The rich, iron odor of it assaulting his nostrils…

He and six other scouts had killed a full
Na’Reish
patrol who’d ventured too close to their hidden camp. That had been their first successful ambush, the first of many. Heart pounding hard beneath his ribs, he stole a quick glance at his hands to assure himself the hot stickiness of blood didn’t coat his skin. He grimaced, hating the vivid details that still haunted him almost as much as the actions he’d taken to survive.

He supposed it didn’t take much to connect the facts. Not when Kymora already knew the
Na’Reish
killed on sight those they considered a bloodborn disgrace, but he was sure Kalan would never share the gory stories of his battles with her, so neither would he. She should be sheltered from such harsh violence. Instead he clenched his teeth and remained silent.

“Lisella told me you all moved your location every couple of weeks. That must have been hard.

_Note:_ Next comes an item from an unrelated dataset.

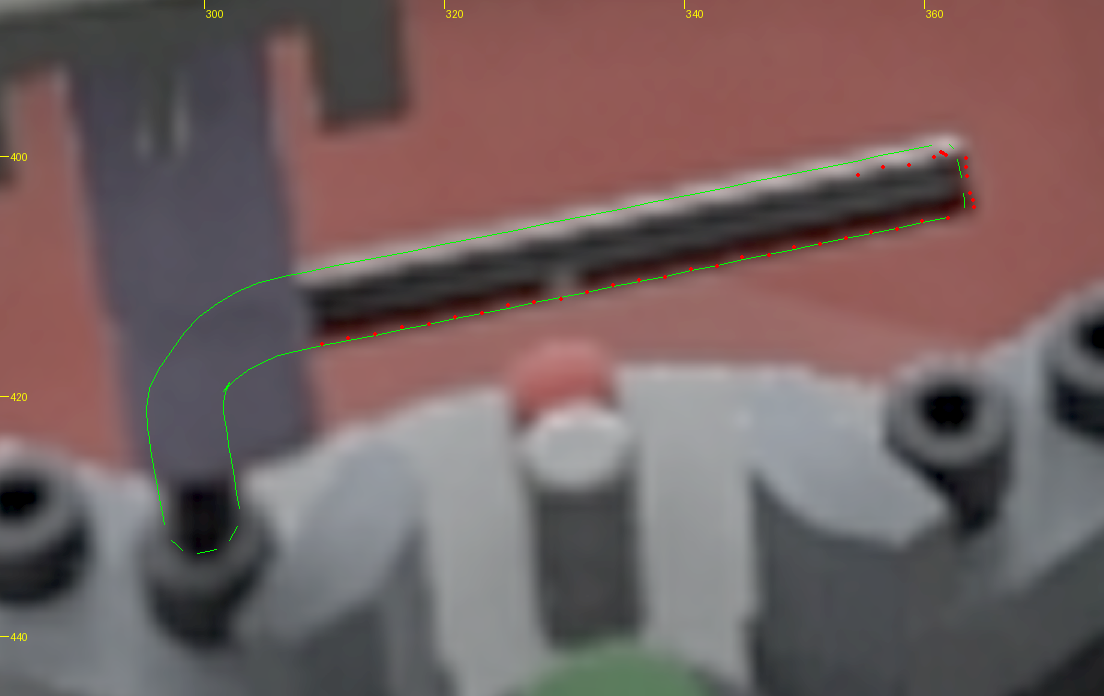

I’ve lived in Sacred Lake all my life. My parents were Guild-traders so we lived in Bartertown.” Just like that, she changed the subject, and for that he was grateful. It gave him something to focus on other than his shortcomings. “When Kalan was appointed as the
Lady’s Chosen
, we shared the apartment he and Annika live in now. After I became
Temple Elect
, the Temple dormitory became my home.” Her tone grew wistful. “Sometimes I wish I’d been appointed as a Traveller.”

“What’s that?”

“A Handmaiden or Manservant who goes from village to town, ministering or teaching.” He heard the smile in her voice. “They get to see and experience so much of the world. Sometimes I wish I’d chosen a different path for my life.”

The ability to call one place home was something he’d longed for all his life. Living hand to mouth, driven to move every few weeks, every shelter just a place to eat, sleep, hide, never a home, always
afraid of discovery, of being tracked and hunted down, then slaughtered. The differences between their lifestyles were stark, and the irony of each of them wanting what the other had didn’t escape him.

“As
Temple Elect
, don’t you oversee all the territory?”

“I instruct and oversee
Her
Servants.” Her head turned to one side. “Do you remember the Councilors’ shock when I announced that I would be living with you and the other
Na’Chi
?”

“I thought it was because of who we were.”

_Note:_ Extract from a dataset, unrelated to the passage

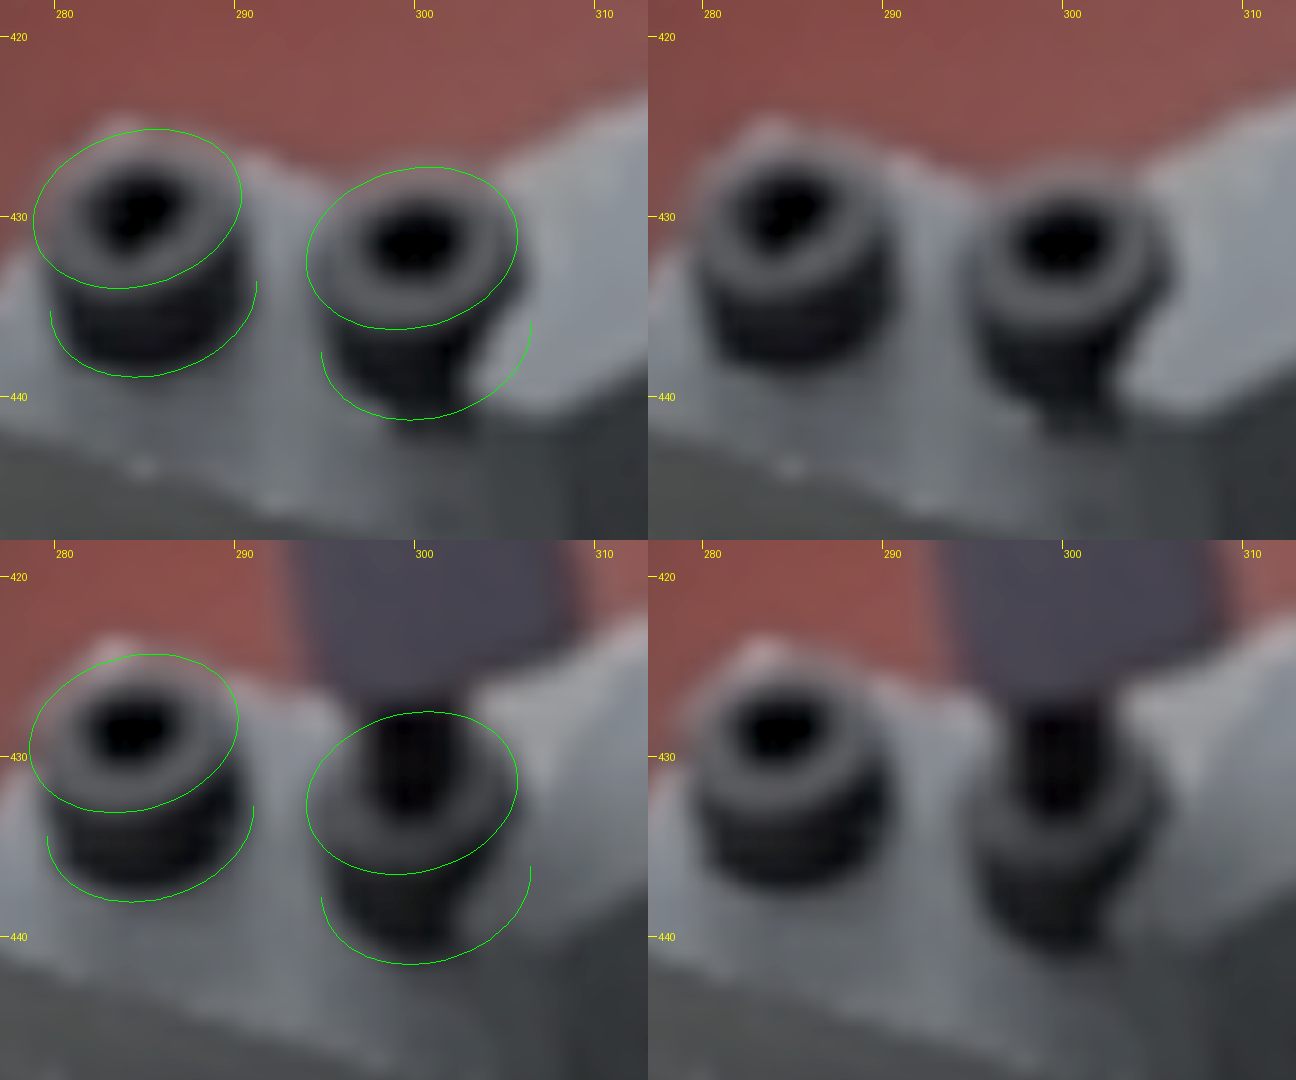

Kymora squeezed his hand. “Well, that might have been some of it,” she replied, dryly, “but mostly it’s because the
Temple Elect’s
responsibilities encompass everything within the walls of Sacred Lake. Travellers are appointed to cover everything else.”

No wonder her decision to live with them in the village had unsettled the Blade Council and the rest of the human race. Defying convention took a lot of courage, but then he already knew Kymora was a woman of strong convictions.

“Did Kalan and you ever expect this alliance to cause so much trouble?”